We concluded that when the total number of total cores (i.e. the number of tasks) used by the Spark executors matched the total number of specified data partitions, then the system was optimally configured to produce the best completion time and training time result. The partitions are segments of a resilient distributed dataset that are distributed to different nodes in Spark. We found this through experimenting with cluster sizing and values for the executors and partitions. We saw further improvements when we retained that matching algorithm with higher numbers of virtual machines and partitions.

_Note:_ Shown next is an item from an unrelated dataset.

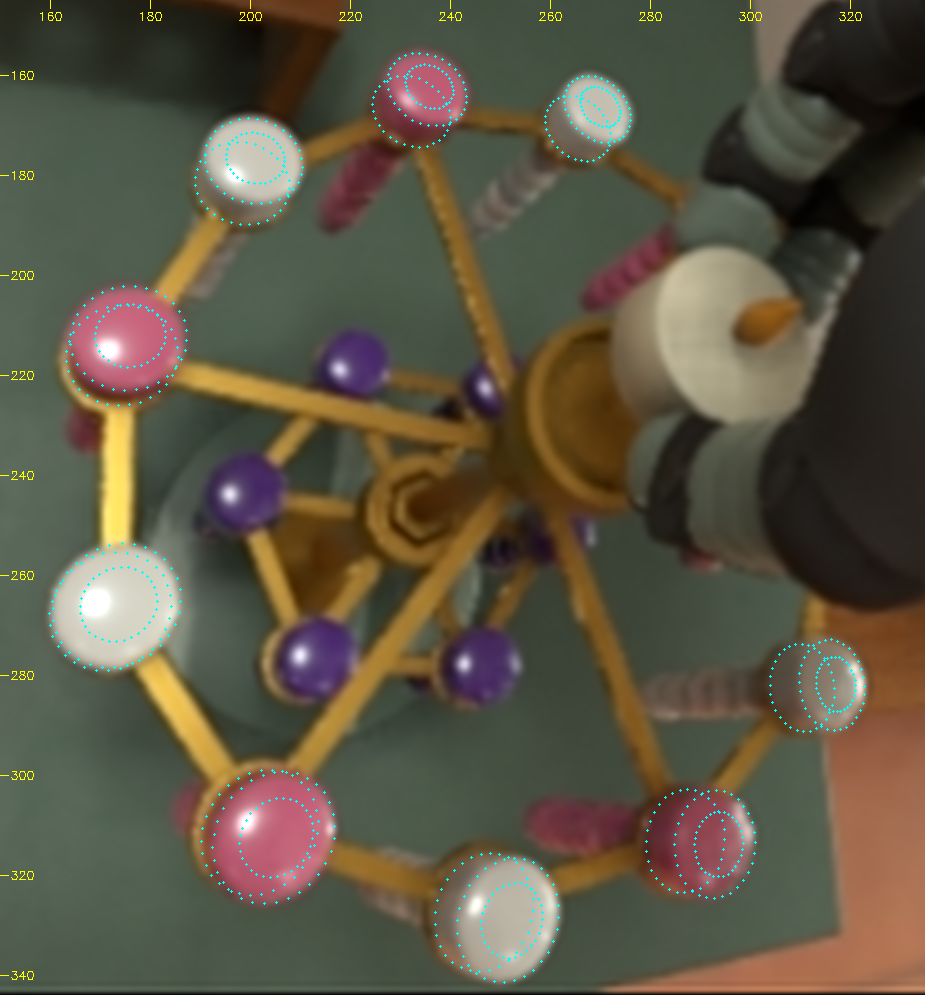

It would have been much more difficult to find these numbers with a physical implementation, where each new Spark worker may require a server machine of its own! This showed a distinct advantage of using virtualization for this kind of sizing/tuning and model testing work in the machine learning lab. This same exercise would be carried out by a data engineer who is in the process of making the cluster ready for production.
Cluster Creation
We installed the Spark software into a single “golden master” virtual machine at the outset. Using the rapid cloning and ease of configuration changes to virtual machines (number of vCPUs, amount of memory) in vSphere allowed us to change cluster sizing easily and then decide what the best configuration for our cluster for this particular dataset-model testing would be.
Conclusion
This article describes the benefits of using the VMware vSphere virtualization platform for testing and deployment of machine learning applications, both in the lab and in getting them ready for production. We saw in Part 1 that the many different versions of the machine learning platforms, such as Spark, Python, TensorFlow and others is better handled for concurrent operation in virtualized form. We also see in Part 2 that experimentation with scaling a cluster of worker instances to reach the sweet spot in performance is more easily achieved through use of virtual machines. Finally, we conclude that rapid cloning of workers in a cluster allows the architect to scale-out or scale-in their cluster over time in quick order, leading to better prototyping and readiness testing time.
These are all advantages that are seen by the data science and machine learning practitioner through the use of virtualization, using VMware vSphere.